Greg was with ARCO Alaska from 1986-2000, then he worked for ConocoPhillips, Pioneer and Caelus Energy before retiring to focus on golf. From all accounts, Greg made a great decision, as he is winning tournaments around the country. He is also on the Board of Directors of the Alaska Golf Association and volunteers for the United States Golf Association.
Most recently, Greg took the lead with an Eagle on the 9th Hole at the Alaska State Amateur Golf tournament on the same day as the ARCO Alumni networking event in Anchorage. Two days later, Greg earned his sixth Alaska State Amateur Golf tournament win at Anchorage Golf Course for his 7th State Amateur title.
Greg earned his sixth Alaska State Amateur Golf tournament win at Anchorage Golf Course for his 7th State Amateur title.
It’s been a good golf year for Greg, he also won the State Match Play tournament at Settlers Bay.
In 2017, golf took Greg from Anchorage to the Pacific Northwest, and east to Atlanta. Greg took the title of low amateur in the Arizona Senior Open at Wickenburg Ranch Golf Club. Greg finished in sixth place with a 36-hole total of 141. https://www.youtube.com/watch?v=NLgBst2nPe4
In September 2017, Greg fired a 4-under par 68 to take the first round lead at the 33rd Pacific Northwest Men’s Mid-Amateur Championship. Being at the top of a leaderboard is familiar territory for Greg, who earlier that summer was on the verge of making it to the final match of the PNGA Master-40 Amateur when he had to concede his semifinal match on the last hole because of a prior family commitment.
Greg and his wife Lisa will be travelling this coming year, visiting their first grandchild, playing more tournament golf as a first year senior amateur player, and spending some time away from the Alaska cold winter in the warm Arizona sun. Next year's goal may be to win the Alaska Senior Amateur and Alaska State Amateur in the same year. Good luck Greg.
William Lafayette Gray
February 13, 1947 - June 28, 2018
William Lafayette Gray passed away on June 28, 2018. He is survived by his wife, Shirley Corbin Gray, sons & daughters in law: Bernard Keith & Devona Kay Gray and Byron Heath Gray & Natasha Robinson; granddaughter: Paige Alexandria Gray; brother & sister in law: Robert & Regina Gray; sister: Carolyn Gray and a host of nieces and nephews.
Louisa Meyer kindly shared that William died unexpectedly Wednesday morning.
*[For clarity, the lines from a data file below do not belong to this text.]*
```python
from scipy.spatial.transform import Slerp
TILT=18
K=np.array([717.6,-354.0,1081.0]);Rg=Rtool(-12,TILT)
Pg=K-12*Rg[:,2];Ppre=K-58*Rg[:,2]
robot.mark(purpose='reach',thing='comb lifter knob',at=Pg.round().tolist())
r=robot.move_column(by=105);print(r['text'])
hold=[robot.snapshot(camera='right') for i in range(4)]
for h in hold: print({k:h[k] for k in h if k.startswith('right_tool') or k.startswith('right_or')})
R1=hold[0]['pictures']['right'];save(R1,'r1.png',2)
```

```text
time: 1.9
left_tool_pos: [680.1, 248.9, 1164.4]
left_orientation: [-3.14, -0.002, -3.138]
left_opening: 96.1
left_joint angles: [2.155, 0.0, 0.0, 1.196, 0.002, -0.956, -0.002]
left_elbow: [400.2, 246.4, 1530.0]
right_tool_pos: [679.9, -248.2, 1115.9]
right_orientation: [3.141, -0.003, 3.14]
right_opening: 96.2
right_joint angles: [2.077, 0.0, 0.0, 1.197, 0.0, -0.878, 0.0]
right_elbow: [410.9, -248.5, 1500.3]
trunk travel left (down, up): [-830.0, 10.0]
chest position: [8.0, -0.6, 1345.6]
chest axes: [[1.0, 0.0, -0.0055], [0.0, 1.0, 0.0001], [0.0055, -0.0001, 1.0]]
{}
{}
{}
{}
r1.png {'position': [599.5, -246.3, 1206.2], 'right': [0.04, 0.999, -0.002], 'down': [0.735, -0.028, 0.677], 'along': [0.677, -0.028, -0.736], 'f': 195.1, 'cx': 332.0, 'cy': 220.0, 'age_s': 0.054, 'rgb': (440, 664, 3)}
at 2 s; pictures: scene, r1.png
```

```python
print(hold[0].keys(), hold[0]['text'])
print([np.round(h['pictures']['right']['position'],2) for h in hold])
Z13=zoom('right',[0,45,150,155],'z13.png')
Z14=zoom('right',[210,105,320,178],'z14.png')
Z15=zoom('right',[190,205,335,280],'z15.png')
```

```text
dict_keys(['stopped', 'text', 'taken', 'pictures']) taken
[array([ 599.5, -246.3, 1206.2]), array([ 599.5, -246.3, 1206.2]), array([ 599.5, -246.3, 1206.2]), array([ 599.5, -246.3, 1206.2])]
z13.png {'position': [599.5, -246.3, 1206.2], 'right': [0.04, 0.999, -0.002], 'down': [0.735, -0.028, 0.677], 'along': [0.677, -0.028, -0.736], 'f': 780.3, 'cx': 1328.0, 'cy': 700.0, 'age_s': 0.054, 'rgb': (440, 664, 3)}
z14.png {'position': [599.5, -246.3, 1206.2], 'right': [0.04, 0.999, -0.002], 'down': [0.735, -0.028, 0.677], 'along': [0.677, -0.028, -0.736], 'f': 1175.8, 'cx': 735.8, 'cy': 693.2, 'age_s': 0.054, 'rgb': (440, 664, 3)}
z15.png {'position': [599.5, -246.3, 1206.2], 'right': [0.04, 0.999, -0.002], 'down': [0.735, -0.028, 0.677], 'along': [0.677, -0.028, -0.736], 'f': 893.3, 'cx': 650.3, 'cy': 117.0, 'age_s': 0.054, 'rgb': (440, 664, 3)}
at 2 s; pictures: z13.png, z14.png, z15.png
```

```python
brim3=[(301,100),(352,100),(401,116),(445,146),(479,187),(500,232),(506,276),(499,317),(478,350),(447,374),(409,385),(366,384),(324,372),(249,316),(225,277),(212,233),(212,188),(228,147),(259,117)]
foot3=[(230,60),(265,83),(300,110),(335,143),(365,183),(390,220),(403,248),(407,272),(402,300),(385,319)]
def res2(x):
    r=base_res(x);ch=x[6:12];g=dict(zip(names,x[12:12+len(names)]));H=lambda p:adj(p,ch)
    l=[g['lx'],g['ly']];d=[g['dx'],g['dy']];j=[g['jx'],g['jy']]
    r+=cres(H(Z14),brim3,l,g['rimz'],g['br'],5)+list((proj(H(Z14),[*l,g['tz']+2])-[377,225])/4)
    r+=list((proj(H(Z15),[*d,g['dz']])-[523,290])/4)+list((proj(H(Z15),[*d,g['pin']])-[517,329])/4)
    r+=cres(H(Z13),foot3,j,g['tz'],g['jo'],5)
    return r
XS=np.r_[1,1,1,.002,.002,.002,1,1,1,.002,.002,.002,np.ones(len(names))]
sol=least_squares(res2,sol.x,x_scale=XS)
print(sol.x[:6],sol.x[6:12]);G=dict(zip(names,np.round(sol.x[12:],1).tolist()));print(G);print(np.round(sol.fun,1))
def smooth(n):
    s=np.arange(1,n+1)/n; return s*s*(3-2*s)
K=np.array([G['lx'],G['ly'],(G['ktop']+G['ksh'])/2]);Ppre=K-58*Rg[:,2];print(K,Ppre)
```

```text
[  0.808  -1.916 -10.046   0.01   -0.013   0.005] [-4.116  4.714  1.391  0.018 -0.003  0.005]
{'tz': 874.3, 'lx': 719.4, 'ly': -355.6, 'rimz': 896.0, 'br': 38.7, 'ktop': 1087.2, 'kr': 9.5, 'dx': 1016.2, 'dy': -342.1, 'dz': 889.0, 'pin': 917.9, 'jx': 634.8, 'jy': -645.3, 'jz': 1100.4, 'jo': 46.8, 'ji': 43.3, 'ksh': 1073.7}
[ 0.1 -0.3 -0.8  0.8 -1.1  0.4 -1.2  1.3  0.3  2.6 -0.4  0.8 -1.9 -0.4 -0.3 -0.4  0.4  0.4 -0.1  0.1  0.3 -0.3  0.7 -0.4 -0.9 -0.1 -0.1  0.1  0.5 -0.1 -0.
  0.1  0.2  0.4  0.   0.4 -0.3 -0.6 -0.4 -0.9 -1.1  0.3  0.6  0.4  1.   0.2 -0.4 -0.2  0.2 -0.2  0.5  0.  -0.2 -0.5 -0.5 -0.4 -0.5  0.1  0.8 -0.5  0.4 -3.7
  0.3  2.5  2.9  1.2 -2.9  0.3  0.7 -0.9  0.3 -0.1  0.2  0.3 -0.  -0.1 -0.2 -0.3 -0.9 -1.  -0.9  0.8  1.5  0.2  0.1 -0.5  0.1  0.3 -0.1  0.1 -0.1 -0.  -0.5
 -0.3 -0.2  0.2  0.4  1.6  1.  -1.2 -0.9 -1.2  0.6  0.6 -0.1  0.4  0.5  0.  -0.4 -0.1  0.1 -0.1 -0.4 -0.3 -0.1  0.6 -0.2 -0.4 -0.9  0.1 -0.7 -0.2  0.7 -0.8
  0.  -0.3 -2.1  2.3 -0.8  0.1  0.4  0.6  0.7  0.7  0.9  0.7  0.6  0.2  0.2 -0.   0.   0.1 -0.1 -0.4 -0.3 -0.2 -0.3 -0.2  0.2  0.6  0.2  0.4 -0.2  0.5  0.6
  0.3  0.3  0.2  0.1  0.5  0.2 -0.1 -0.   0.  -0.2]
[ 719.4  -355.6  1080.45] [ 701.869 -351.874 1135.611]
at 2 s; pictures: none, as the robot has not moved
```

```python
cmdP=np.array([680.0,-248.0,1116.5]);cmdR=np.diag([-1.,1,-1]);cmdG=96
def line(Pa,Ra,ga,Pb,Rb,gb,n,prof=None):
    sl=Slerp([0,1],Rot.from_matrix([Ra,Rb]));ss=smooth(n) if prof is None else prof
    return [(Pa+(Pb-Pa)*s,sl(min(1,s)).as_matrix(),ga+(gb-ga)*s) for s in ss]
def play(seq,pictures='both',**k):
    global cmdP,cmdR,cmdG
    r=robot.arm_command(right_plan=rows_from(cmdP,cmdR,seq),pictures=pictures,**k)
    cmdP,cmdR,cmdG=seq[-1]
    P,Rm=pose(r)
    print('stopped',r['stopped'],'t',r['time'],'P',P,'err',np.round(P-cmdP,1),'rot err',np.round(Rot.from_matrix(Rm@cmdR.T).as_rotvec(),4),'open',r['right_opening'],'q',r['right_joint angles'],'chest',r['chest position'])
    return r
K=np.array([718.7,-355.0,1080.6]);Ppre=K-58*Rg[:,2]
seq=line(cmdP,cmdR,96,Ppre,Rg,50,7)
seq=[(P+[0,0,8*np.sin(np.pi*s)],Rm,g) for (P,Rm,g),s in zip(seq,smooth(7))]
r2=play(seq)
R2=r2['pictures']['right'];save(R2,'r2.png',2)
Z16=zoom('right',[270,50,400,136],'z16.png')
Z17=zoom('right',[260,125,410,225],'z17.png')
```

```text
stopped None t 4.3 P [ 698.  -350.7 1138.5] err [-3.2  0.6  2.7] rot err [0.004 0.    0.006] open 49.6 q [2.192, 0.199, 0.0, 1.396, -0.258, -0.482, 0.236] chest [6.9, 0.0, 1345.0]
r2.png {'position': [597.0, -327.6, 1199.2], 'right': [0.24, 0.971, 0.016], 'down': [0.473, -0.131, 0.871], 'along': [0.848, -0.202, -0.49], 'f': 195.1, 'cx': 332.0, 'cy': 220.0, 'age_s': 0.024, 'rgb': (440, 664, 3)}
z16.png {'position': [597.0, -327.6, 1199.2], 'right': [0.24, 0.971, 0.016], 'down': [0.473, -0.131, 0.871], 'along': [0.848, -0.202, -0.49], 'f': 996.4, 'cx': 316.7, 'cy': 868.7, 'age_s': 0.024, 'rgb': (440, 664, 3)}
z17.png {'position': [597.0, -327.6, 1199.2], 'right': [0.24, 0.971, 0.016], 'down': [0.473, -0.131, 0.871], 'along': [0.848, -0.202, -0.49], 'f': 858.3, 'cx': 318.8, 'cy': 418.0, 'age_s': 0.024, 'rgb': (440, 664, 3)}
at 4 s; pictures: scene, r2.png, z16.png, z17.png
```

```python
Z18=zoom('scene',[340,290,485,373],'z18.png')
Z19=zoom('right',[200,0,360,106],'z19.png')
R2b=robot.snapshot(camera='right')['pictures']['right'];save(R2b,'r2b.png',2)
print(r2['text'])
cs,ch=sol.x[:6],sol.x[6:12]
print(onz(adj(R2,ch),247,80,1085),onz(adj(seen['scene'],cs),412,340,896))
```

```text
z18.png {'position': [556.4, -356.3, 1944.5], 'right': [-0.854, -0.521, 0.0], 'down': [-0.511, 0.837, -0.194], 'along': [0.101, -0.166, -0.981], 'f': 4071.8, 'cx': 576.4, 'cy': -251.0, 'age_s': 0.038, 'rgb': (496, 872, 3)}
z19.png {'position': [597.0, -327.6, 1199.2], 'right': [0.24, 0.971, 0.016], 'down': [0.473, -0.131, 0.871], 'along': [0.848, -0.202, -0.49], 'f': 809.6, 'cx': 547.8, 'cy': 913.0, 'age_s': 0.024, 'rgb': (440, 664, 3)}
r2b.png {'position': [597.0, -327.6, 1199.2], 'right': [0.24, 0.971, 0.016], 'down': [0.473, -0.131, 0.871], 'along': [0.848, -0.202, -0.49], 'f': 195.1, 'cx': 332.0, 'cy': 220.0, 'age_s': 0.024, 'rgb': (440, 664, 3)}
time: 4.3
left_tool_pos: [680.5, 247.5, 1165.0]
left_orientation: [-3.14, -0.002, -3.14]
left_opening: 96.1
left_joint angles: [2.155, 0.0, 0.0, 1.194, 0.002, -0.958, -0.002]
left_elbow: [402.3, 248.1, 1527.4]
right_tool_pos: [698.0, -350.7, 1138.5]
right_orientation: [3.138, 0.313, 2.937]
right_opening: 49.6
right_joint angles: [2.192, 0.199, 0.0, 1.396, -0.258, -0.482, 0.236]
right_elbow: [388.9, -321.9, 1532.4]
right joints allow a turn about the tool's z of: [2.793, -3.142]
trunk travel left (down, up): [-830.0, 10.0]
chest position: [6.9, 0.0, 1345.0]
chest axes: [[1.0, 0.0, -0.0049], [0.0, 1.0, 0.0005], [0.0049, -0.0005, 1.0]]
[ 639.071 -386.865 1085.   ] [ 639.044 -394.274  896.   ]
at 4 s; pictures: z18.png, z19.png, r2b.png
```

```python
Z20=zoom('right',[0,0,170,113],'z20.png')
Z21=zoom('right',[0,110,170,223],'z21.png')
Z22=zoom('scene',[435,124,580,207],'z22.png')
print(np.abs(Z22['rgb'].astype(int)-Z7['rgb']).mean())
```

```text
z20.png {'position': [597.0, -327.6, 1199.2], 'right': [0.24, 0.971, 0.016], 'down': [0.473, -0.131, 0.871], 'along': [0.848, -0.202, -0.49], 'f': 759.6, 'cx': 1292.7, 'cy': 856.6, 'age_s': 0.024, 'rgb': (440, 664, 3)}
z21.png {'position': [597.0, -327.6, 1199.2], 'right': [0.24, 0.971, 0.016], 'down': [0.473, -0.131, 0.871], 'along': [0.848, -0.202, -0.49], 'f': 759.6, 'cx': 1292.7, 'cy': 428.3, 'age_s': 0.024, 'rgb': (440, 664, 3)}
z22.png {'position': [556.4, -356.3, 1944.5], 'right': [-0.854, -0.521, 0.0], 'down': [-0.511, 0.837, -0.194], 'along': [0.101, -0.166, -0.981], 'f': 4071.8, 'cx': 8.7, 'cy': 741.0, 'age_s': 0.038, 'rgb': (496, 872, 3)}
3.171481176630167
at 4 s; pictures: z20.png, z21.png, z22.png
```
William was undergoing treatment for prostate cancer, had a successful procedure, but had an adverse reaction to a medication.
After ARCO, William taught in Dallas ISD where he and Louisa reconnected. “We stayed in touch via Facebook and had a long lunch together last year. We laughed a lot and, as you know, he was always full of wisdom. I especially liked learning about his fraternity’s mentoring program,” emailed Louisa.
You may write his family at: 1908 Windmill Hill Ln DeSoto, Texas 75115.
The family will receive friends at the Friendship West Baptist Church, 2020 W. Wheatland Rd., Dallas, TX 75232 on Tuesday - July 3, 2018 from 10:00 A.M. until 11:00 A.M. with the Funeral Service beginning at 11:00 A.M. with Reverand Claude Bradshaw, officiating. Interment will follow in Holy Redeemer Cemetery, DeSoto, Texas.